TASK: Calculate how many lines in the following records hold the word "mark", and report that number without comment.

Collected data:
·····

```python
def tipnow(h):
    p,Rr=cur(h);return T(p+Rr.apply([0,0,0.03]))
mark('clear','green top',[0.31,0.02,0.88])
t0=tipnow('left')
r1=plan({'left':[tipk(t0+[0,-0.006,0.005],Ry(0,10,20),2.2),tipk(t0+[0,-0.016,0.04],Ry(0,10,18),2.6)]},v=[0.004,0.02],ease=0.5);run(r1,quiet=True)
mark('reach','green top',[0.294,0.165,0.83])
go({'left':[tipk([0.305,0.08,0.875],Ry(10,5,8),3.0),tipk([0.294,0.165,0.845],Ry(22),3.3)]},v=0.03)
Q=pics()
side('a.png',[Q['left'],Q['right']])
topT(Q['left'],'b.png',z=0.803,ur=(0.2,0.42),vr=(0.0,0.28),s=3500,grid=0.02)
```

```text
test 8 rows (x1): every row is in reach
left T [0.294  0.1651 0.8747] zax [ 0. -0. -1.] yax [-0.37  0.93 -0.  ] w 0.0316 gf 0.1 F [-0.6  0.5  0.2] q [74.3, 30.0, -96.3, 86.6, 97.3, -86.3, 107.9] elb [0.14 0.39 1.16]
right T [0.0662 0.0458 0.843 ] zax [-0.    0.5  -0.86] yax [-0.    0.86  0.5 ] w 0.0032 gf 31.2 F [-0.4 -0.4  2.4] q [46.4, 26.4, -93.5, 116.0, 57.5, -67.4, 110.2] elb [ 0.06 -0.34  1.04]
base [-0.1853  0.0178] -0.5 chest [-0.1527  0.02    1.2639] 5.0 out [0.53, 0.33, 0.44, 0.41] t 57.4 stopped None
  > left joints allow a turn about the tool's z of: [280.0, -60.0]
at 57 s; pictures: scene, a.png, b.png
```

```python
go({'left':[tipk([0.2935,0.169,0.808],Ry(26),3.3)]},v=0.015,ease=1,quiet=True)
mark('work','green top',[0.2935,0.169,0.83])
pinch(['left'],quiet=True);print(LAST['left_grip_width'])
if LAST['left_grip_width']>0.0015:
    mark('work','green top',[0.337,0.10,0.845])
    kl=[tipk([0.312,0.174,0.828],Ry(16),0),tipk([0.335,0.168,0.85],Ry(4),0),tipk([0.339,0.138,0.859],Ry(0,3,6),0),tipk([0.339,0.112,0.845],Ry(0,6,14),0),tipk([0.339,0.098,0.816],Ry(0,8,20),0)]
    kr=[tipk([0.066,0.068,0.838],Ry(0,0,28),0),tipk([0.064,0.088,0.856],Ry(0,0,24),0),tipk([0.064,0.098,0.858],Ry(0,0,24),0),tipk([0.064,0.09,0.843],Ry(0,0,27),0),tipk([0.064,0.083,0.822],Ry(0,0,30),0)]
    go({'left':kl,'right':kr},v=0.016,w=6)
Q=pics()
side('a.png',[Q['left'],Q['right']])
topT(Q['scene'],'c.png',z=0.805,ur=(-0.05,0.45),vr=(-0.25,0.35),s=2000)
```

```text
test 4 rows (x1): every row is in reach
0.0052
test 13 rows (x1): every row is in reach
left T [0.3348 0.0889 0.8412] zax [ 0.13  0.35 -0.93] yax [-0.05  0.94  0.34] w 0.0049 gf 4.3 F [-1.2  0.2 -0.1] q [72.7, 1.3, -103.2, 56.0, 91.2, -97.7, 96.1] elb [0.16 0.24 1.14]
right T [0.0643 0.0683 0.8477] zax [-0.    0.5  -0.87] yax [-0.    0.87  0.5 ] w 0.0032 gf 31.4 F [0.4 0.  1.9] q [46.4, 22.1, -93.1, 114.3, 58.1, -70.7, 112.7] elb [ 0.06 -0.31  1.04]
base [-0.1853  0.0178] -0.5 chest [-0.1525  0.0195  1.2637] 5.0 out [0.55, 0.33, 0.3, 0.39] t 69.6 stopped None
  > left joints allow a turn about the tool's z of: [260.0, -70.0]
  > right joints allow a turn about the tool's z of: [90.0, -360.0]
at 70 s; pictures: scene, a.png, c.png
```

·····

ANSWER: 4